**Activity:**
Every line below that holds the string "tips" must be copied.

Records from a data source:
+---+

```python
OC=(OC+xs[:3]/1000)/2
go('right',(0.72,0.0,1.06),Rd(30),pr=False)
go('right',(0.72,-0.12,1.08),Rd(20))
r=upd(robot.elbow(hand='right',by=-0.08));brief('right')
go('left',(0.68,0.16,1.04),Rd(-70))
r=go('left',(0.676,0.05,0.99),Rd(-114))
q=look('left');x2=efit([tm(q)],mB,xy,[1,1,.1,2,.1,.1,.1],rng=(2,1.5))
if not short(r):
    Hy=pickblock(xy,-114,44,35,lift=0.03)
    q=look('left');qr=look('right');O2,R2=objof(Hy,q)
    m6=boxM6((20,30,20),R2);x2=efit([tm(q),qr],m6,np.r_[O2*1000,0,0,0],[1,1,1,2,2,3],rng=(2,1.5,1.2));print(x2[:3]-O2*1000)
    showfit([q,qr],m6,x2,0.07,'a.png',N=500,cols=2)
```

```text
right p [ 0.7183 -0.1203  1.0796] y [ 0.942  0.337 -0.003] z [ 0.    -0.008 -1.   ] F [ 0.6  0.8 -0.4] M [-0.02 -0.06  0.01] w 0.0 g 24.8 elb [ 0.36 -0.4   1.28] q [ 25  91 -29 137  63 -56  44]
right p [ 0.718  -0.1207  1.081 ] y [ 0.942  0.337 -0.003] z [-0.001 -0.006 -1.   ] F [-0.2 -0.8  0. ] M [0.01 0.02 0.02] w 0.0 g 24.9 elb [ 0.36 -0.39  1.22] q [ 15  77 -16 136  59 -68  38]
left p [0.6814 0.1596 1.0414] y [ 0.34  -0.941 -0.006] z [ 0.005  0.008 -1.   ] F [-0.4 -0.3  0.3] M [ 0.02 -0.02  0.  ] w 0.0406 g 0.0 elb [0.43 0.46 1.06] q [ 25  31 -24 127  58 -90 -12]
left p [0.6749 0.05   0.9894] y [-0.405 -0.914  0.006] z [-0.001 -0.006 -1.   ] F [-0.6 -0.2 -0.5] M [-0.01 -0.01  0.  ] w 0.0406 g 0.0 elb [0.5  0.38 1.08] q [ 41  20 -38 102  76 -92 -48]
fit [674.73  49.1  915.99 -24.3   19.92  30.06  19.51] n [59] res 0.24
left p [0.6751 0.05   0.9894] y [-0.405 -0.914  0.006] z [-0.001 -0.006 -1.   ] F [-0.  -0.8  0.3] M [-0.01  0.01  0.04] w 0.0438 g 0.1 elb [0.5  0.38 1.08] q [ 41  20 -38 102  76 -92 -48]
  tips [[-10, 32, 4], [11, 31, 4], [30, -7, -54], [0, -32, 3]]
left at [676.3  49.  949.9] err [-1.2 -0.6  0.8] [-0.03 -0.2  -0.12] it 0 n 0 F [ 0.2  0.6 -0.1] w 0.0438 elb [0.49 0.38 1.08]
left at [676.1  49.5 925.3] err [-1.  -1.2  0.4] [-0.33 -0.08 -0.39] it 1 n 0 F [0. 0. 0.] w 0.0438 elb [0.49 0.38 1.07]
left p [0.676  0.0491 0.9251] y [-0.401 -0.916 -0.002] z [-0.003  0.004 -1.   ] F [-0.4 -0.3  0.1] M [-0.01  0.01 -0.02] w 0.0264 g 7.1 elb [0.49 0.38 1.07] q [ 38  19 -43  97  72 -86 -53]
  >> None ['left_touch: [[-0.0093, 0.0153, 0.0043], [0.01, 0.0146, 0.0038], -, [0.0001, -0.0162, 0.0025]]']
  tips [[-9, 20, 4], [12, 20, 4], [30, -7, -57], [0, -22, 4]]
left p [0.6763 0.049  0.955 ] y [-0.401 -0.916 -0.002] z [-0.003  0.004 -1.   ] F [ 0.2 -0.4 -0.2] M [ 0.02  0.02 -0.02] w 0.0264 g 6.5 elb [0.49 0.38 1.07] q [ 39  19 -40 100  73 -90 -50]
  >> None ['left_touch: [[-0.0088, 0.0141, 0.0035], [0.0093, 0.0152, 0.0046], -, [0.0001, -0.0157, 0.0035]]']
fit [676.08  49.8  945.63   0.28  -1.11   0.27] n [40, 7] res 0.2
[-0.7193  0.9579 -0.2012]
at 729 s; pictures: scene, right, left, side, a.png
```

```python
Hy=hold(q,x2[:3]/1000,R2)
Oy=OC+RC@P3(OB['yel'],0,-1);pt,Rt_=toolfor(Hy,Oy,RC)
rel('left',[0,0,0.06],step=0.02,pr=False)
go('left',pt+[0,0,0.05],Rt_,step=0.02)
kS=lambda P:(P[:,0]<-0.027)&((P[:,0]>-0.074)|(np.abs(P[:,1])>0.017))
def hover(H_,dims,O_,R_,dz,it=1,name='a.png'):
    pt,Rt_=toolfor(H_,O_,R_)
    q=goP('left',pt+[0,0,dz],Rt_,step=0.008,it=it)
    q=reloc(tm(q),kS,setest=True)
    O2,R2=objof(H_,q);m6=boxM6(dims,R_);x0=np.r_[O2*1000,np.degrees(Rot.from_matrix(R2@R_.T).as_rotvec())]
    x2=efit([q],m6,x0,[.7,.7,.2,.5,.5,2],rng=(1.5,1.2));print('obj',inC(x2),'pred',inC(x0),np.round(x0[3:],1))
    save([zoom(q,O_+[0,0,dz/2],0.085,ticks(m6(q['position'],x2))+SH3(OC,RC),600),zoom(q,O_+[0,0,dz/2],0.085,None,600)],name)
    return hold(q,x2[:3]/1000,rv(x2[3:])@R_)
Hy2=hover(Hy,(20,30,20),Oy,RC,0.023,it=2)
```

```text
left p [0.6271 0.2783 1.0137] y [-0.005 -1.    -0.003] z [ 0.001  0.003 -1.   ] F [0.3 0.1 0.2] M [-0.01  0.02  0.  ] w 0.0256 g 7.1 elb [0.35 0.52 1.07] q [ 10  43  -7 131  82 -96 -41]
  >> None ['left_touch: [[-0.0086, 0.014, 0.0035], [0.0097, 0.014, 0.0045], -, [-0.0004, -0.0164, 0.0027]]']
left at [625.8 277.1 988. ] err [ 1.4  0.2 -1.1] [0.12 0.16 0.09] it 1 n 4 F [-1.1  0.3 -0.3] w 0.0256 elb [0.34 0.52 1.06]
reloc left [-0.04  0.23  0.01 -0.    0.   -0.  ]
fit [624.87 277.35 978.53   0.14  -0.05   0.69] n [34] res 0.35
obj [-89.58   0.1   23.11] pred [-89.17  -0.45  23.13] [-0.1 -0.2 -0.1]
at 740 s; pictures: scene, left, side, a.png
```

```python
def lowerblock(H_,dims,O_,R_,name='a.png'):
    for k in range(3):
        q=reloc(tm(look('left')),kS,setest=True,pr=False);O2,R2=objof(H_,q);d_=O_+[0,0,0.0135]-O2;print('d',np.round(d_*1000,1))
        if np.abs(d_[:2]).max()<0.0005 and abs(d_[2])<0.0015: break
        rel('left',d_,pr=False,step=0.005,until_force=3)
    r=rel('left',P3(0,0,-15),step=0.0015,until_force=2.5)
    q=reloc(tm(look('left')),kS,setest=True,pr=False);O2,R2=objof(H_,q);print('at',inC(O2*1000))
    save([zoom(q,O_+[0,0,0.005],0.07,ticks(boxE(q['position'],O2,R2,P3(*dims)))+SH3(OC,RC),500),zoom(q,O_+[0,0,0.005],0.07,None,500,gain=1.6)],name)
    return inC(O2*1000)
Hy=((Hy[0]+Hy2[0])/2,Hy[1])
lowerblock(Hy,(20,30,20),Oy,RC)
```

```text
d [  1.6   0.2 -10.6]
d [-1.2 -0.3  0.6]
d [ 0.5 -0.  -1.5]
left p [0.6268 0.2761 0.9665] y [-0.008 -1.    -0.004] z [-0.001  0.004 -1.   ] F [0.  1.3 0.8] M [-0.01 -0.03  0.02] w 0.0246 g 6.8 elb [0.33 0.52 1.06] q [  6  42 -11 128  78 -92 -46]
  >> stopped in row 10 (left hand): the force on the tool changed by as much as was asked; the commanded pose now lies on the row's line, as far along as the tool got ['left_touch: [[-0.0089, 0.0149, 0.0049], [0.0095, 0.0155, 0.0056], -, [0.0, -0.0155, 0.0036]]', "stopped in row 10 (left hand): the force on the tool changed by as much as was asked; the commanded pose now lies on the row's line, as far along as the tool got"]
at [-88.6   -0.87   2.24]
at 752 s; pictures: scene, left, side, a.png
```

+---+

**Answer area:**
  tips [[-10, 32, 4], [11, 31, 4], [30, -7, -54], [0, -32, 3]]
  tips [[-9, 20, 4], [12, 20, 4], [30, -7, -57], [0, -22, 4]]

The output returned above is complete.